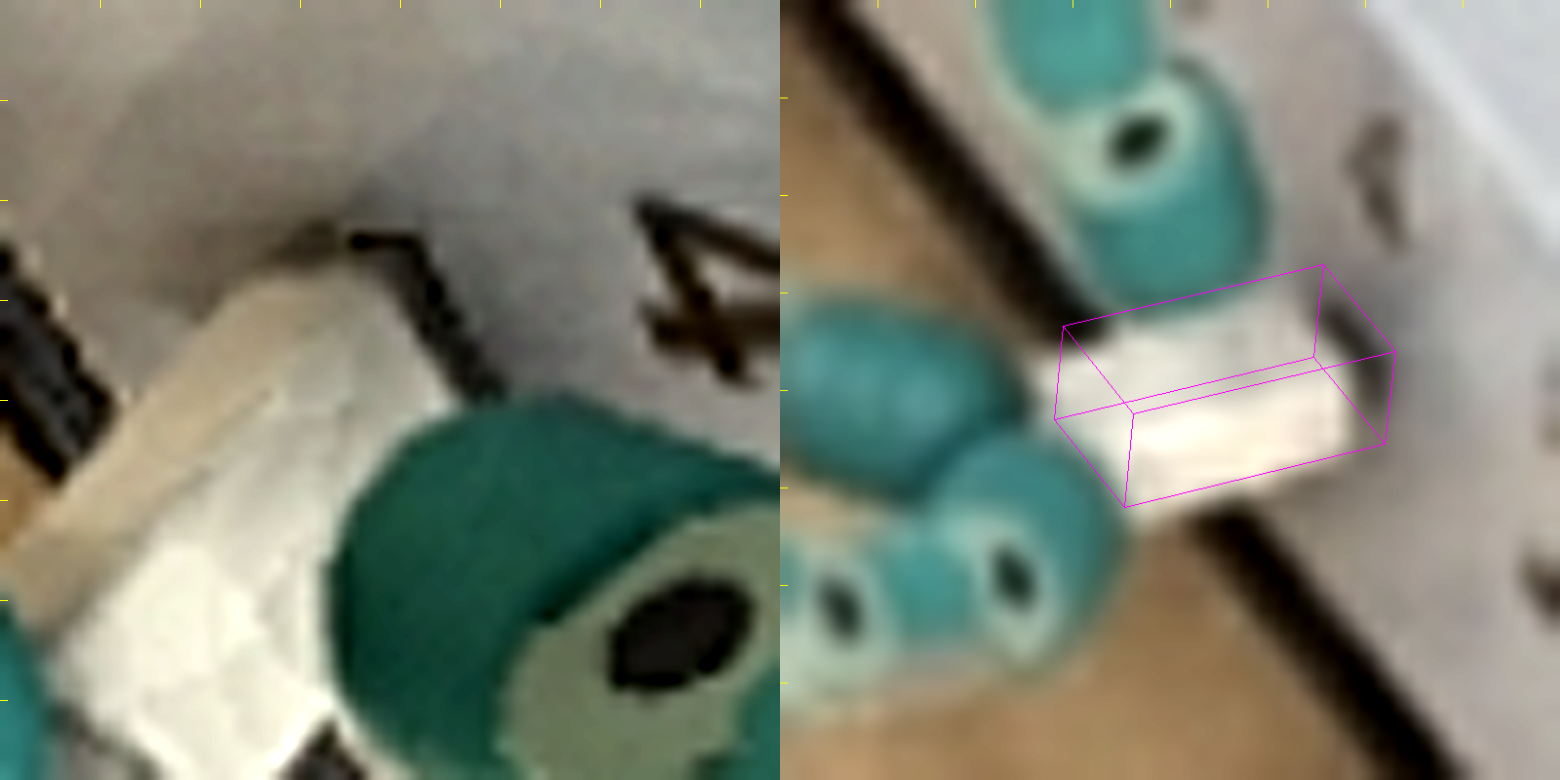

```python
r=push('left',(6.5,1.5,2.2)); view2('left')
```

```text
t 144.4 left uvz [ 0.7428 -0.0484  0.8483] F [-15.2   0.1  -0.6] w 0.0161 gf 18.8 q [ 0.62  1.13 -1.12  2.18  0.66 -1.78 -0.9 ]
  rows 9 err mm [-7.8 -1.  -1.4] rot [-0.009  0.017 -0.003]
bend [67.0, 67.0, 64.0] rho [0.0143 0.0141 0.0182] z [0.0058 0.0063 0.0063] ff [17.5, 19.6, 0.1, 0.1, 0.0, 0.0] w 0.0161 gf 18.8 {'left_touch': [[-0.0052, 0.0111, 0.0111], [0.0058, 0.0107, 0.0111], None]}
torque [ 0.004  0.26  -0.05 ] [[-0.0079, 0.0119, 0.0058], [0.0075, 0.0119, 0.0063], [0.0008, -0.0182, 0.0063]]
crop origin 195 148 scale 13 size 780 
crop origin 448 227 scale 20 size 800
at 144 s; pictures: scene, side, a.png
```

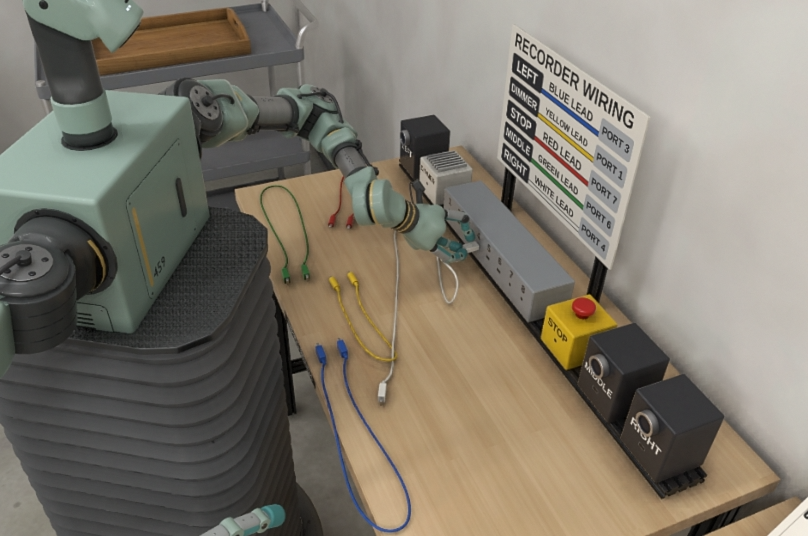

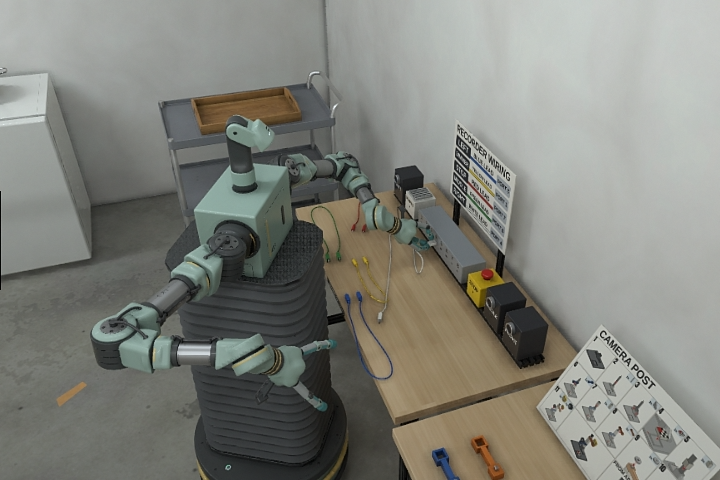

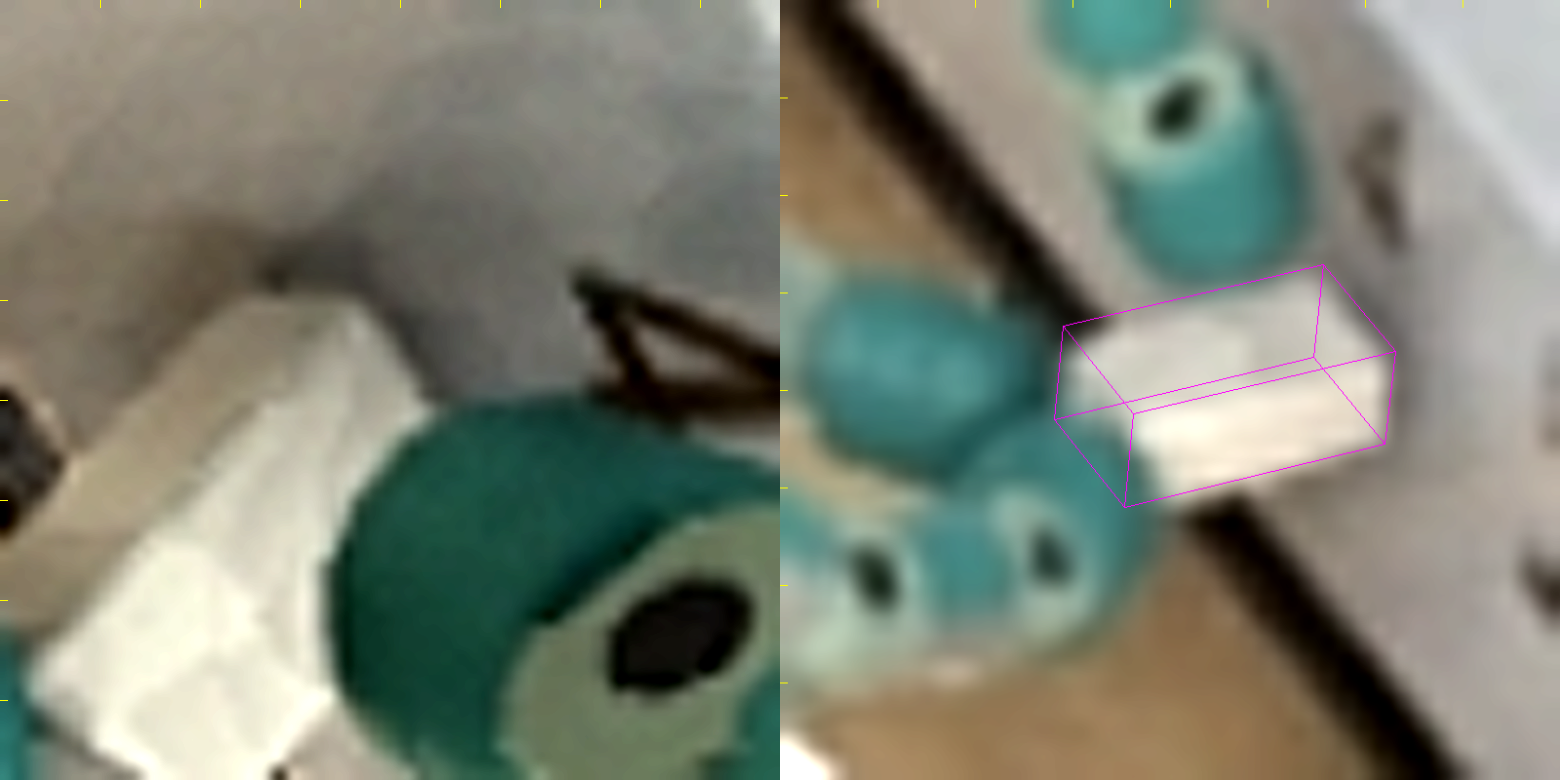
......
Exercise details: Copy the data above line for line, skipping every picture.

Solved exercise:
```python
r=push('left',(6.5,1.5,2.2)); view2('left')
```

```text
t 144.4 left uvz [ 0.7428 -0.0484  0.8483] F [-15.2   0.1  -0.6] w 0.0161 gf 18.8 q [ 0.62  1.13 -1.12  2.18  0.66 -1.78 -0.9 ]
  rows 9 err mm [-7.8 -1.  -1.4] rot [-0.009  0.017 -0.003]
bend [67.0, 67.0, 64.0] rho [0.0143 0.0141 0.0182] z [0.0058 0.0063 0.0063] ff [17.5, 19.6, 0.1, 0.1, 0.0, 0.0] w 0.0161 gf 18.8 {'left_touch': [[-0.0052, 0.0111, 0.0111], [0.0058, 0.0107, 0.0111], None]}
torque [ 0.004  0.26  -0.05 ] [[-0.0079, 0.0119, 0.0058], [0.0075, 0.0119, 0.0063], [0.0008, -0.0182, 0.0063]]
crop origin 195 148 scale 13 size 780 
crop origin 448 227 scale 20 size 800
at 144 s; pictures: scene, side, a.png
```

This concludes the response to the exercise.